Illien and his team had never designed a pushrod engine, but the biggest hurdle was living up to his insistence that the engine fit into the race car exactly like the “normal” engine.
“That’s a commitment I made to Roger at the Wigwam before I even had a line on paper,” explained Illien. “I said the engine would fit the existing car. The water coolers, oil coolers, and all the outlets would be in the same positions so we wouldn’t have to build another car. I said I would make it the same length as well so the gearbox would work and everything would come together as easy as possible.”
It was also a safety net: The standard engine could be reinstalled in the cars if the pushrod was a failure.
Why was the size and fit so critical? Most passenger cars, NASCAR-style stock cars, and production-based sports cars have engines that are inserted inside a skeletal frame or chassis. In direct contrast, the engine in an Indy car becomes an integral part of the chassis: It is the rear spine of the car. The front of an Indy car chassis is a strong and light carbon-fiber tub, providing the structure for the car and the safety capsule for the driver. Behind the fuel tank is a firewall for safety, and the engine is mounted behind it. The gearbox assembly (which includes the rear suspension, both axles and wheels, and the rear wing) is attached directly to the engine.

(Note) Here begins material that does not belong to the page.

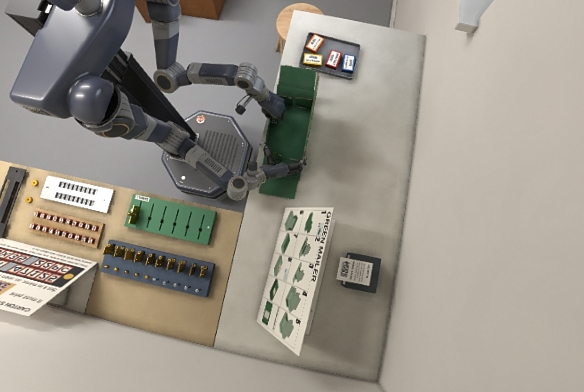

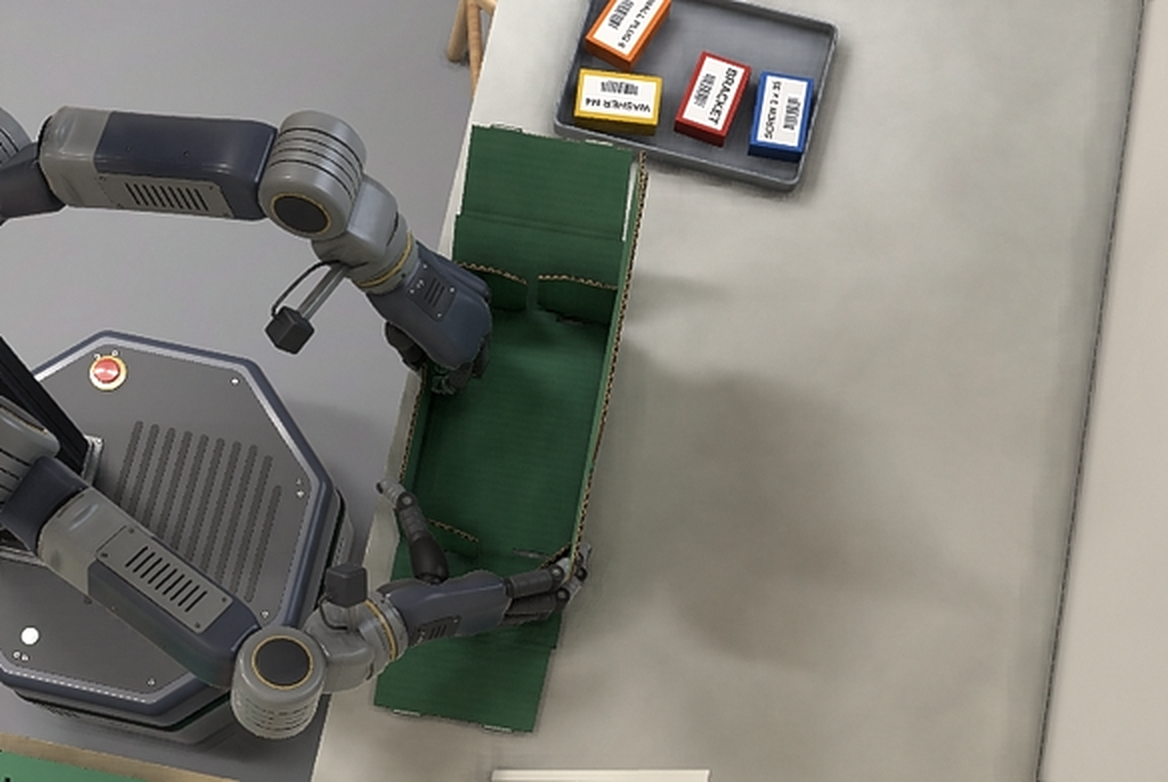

So the engine not only powers the car, but as an integral part of the chassis, it must also have the rigidity to withstand immense forces from these attached components.

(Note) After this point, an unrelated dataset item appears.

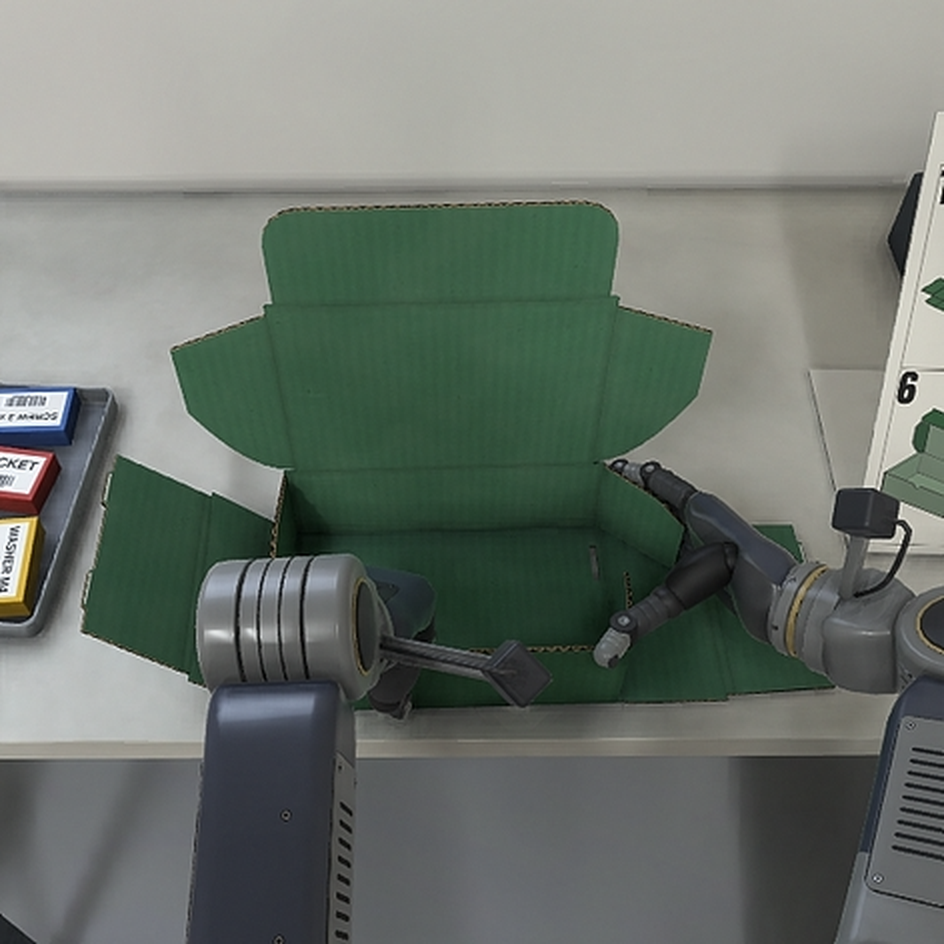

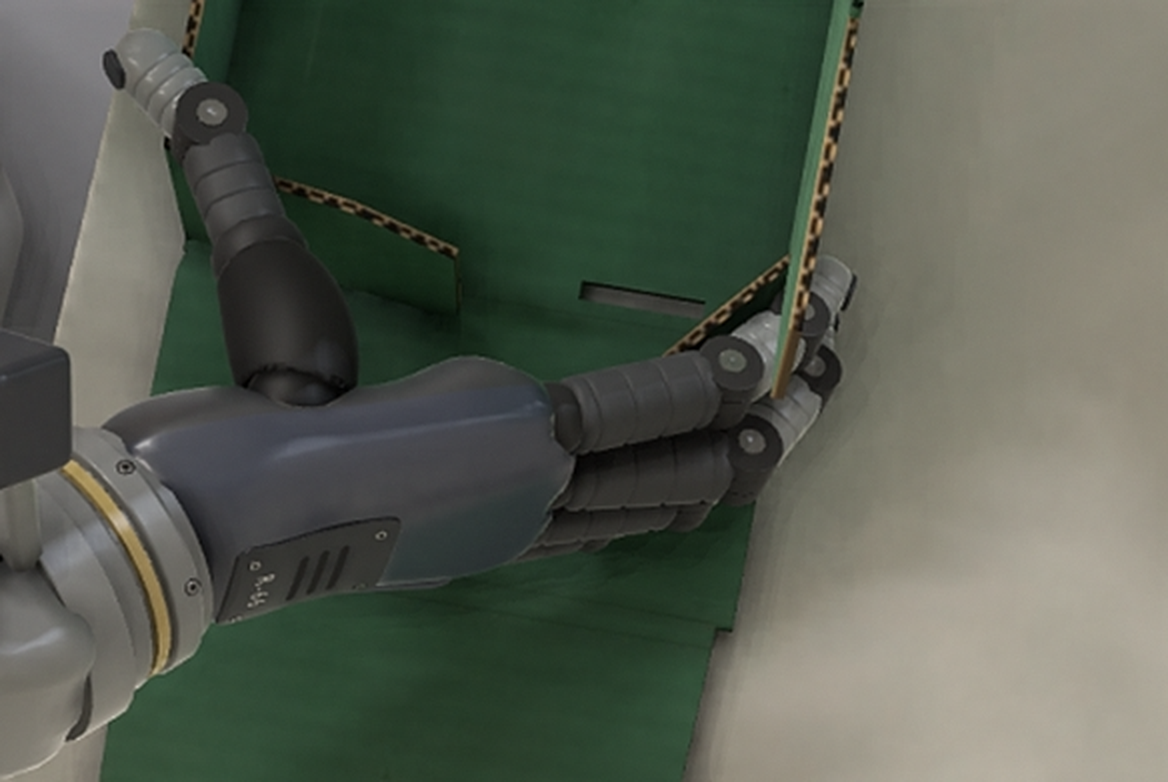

With top speeds over 230 miles per hour at Indy, the engine must also fit into the critical aerodynamic design of the entire car. It must be as light and compact as possible, with a very low center of gravity. While the “regular” engine was 161.7 cubic inches, the pushrod engine would be 209 cubic inches. To fit it into the same space would be like forcing thirty-seven gallons of fuel into a thirty-gallon tank.
“Obviously that commitment made it quite challenging,” Illien said. “Because when I really got down to it, it was not straightforward how to package everything in that space. The length was the biggest issue. I really struggled to get it . . . because it was a bigger engine. That was the biggest challenge I had: the packaging.”
Illien sat at his drawing board, pencil in hand, to determine things like the ideal bore and stroke, the V-angle for the cylinders, and the overall size of the engine. Illien worked purely by hand as computer-aided design (CAD) was in its infancy in 1993. (In the hands of several of Ilmor’s designers CAD became essential later in the design process.)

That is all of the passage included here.